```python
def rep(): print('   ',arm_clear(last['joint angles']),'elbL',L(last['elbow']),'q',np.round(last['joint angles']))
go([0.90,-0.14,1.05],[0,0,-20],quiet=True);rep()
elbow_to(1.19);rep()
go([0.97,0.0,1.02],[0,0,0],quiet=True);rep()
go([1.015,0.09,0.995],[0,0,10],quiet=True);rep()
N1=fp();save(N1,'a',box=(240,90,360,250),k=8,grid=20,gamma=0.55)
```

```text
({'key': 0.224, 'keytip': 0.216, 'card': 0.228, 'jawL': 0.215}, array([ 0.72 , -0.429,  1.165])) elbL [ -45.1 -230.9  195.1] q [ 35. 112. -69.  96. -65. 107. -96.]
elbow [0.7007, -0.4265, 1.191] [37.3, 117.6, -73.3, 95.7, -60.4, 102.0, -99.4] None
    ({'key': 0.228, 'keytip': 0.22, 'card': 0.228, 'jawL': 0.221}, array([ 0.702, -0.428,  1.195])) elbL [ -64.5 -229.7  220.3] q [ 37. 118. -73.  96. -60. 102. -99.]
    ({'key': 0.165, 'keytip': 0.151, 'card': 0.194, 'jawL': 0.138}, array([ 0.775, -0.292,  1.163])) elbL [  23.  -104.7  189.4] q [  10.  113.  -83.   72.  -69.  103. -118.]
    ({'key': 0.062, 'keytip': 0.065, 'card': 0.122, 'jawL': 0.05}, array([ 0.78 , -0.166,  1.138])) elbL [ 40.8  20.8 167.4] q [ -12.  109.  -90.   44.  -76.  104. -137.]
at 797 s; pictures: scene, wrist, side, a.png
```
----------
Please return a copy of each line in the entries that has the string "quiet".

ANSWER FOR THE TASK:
go([0.90,-0.14,1.05],[0,0,-20],quiet=True);rep()
go([0.97,0.0,1.02],[0,0,0],quiet=True);rep()
go([1.015,0.09,0.995],[0,0,10],quiet=True);rep()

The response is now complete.